HAYON aka RACHAEL HAYON,
Plaintiffs,
CASE NO. 13-12280
HON. MARIANNE O. BATTANI
v.
FEDERAL NATIONAL MORTGAGE
ASSOCIATION, JPMORGAN CHASE BANK,
N.A., MORTGAGE ELECTRONIC
REGISTRATION SYSTEMS, INC., TROTT AND
TROTT P.C., and SCHNEIDERMAN &
SHERMAN, P.C.,
Defendants.
/
OPINION AND ORDER DENYING PLAINTIFFS’ MOTION
AND GRANTING DEFENDANTS’ MOTIONS FOR DISMISSAL
Before the Court is Plaintiffs’ Motion to Remand (Doc. No. 14), Trott & Trott, P.C.’s
Motion for Summary Judgment/Dismissal (Doc. No. 13), and Defendant Schneiderman
& Sherman, P.C.’s (“Schneiderman & Sherman) Joinder in and Concurrence with
Defendant Trott & Trott, P.C.’s (“Trott & Trott”) Motion for Summary Judgment/Dismissal
(Doc. No. 20). The Court has reviewed all the relevant filings and finds oral argument will
not aid in the resolution of this dispute. See E. D. Mich. LR 7.1(f)(2). For the reasons
discussed below, the Court DENIES Plaintiffs’ motion and GRANTS Defendants’ motions.
I.
INTRODUCTION
Plaintiffs Gilbert and Rhonda Hayon filed their complaint in Oakland County Circuit
Court on May 1, 2013, advancing five causes of action: Breach of Mortgage Covenant
Respecting Notice of Default; Breach of Mortgage Covenant Respecting Notice of Sale;
Breach of Mortgage Covenant Respecting Conduct of Foreclosure Sale Where
Foreclosing Party is Not the Owner of Indebtedness; Primary Request for Quiet Title
(equitable mortgage); Alternative Request for Quiet Title (order sheriff’s deed void). Their
claims arise out of the foreclosure of property located at 25950 Radclift Place, Oak Park,
Michigan. Plaintiffs signed a Promissary Note and Mortgage on May 5, 2000. After they
failed to meet their payment obligations, foreclosure proceedings were initiated. Hayons
allege that they never received a notice of default or notice of the sale. The property was
sold in April 2008.
More than four years after the sheriff’s sale, Plaintiffs filed their complaint in state
court. Defendants removed on May 22, 2013, on the basis of diversity of citizenship.

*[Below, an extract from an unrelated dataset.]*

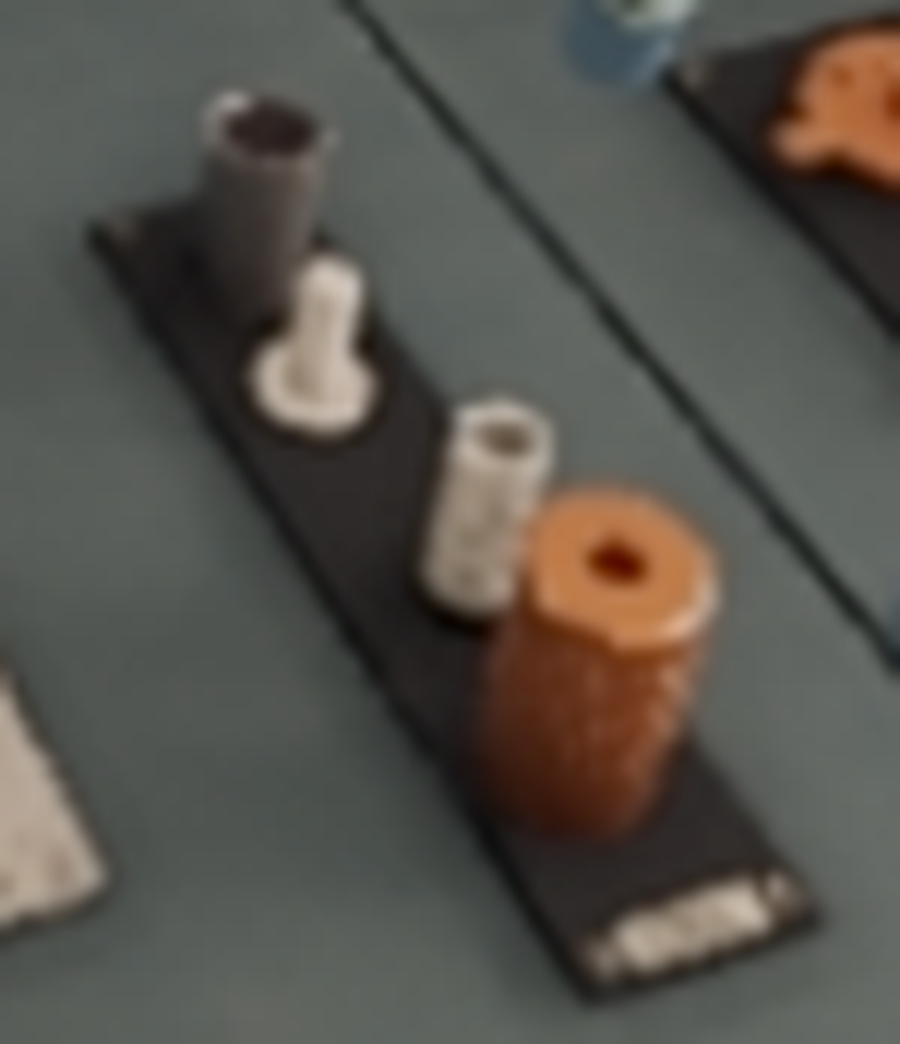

(Doc. No. 1). In the Notice of Removal, Trott & Trott and Schneiderman & Sherman (the
“Law Firm Defendants”), conceded that they are citizens of Michigan and nondiverse. The
Law Firm Defendants assert that they were fraudulently joined and, therefore, they may
not be considered for purposes of diversity jurisdiction.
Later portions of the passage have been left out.